Before getting into the differences, be aware of the things that will be the same in all three deployment types.

  • Performance:  For all but the densest installations, there is no meaningful difference in guest virtual machine performance regardless of which method you choose. The extras needed for the GUI in a full Windows deployment and for the extra capabilities of either Server installation have an extremely minimal impact and will lose to Hyper-V if resources are in contention.
  • Hard Drive Space: Hyper-V itself doesn’t need much space, but no matter which way you go, Windows Server is the management operating system. You must install Hyper-V to a device that has enough room.
  • Domain Membership: All three types can be a member of your domain for security continuity.
  • “Type 1” Hypervisor Status: Hyper-V always operates as part of the base kernel and never becomes a Type 2 hypervisor even when it is run as a role within Server.
  • Guest Virtualization Licensing Rights:The different editions of Windows Server come with separate host and guest virtualization rights.  Host licenses are assigned by motherboard (Standard and Enterprise) or by CPU socket (Datacenter). Virtualization rights are assigned with the host license. For each Standard license assigned to a host, you can install one virtualized copy of Windows Standard edition. For each Enterprise license assigned to a host, you can run four virtualized installations of Windows Enterprise or Standard edition on that host. For each CPU that is assigned a Datacenter license, you can install as many virtualized copies of Datacenter, Enterprise, and Standard edition as you want. The important thing is that these virtualization rights apply no matter what deployment method you use, even if you choose to use a non-Microsoft hypervisor. Even if you don’t actually install any copy of Windows Server to the assigned host, the physical licenses must be reserved for it and not installed anywhere else.
    • Example: You want to run three copies of Windows Standard Editions and two copies of Windows Enterprise edition in your virtualized environment. The optimal licensing purchase is one copy of Standard Edition and one copy of Enterprise Edition and assign them to the physical host (there is no actual activity involved here, you just need to ensure that the licenses you purchase are not used anywhere else).
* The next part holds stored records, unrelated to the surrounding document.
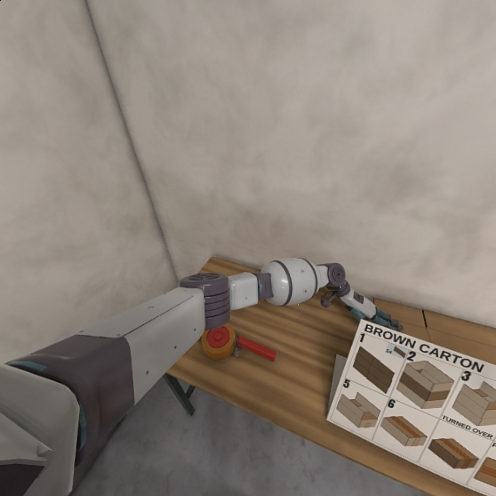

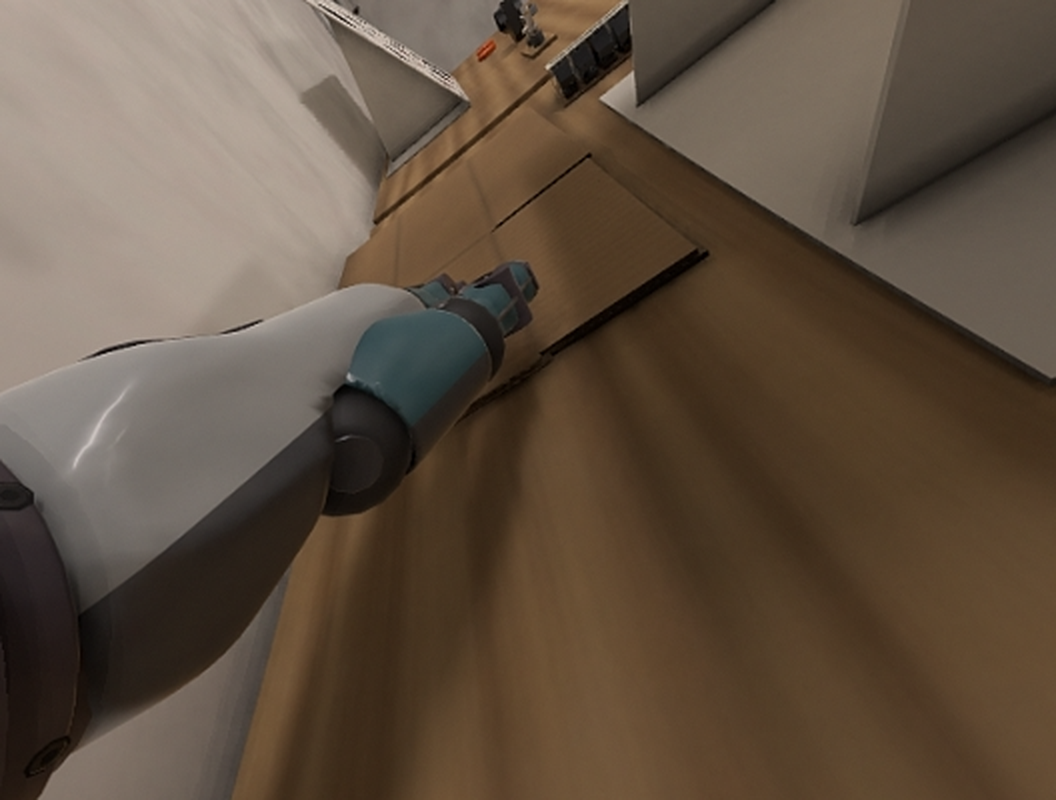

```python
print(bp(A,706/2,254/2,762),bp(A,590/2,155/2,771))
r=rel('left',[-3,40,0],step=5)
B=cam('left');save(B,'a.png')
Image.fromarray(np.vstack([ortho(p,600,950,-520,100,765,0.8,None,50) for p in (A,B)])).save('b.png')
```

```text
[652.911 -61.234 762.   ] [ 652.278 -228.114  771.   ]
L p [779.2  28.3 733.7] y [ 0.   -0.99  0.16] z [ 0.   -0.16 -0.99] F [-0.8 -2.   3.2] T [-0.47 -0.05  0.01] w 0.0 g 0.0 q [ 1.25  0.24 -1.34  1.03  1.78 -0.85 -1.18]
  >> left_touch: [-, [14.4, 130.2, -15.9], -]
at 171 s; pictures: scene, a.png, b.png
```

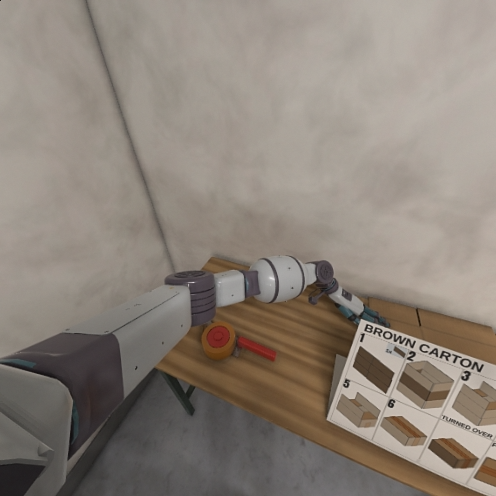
The Enterprise Edition covers the two Enterprise VMs and two of the Standard VMs while the Standard license covers the final Standard VM.
    • If you place your hosts in a cluster, you must have enough licenses assigned to each host to apply to every VM that might run on it at any time, or you will be out of compliance. You cannot split the four licenses from Enterprise or the unlimited licenses from Datacenter across motherboards or sockets, respectively. However, if you operate in a pure failover environment in which VMs will not run on a particular host unless other host(s) have failed, you only need to ensure you have enough transferable licenses (non-OEM). So, continuing with the original scenario, if you add another host but never run anything on it unless the primary fails, you don’t need any more licenses. If you add another host for load-balancing, you only need to purchase one more Enterprise license for a total of two Enterprise licenses and one Standard license (because if ALL the VMs move to the second host, the Standard license is transferable; any other combination will be covered by the two Enterprise license assigned on both hosts).
    • If you don’t use Datacenter Edition licensing, you will almost undoubtedly wind up with more physical host licensing rights than you have hosts. These licenses cannot be transferred to another physical host without their attendant guest virtualization licensing rights being transferred as well.  From the original example, you cannot take the Enterprise or Standard physical license and install on another physical unit without losing the virtualization rights on the original hardware.  Simply put: Guest licensing rights follow physical licensing rights at all times.

What Really Matters

Fortunately, there are only a few critical differences to consider.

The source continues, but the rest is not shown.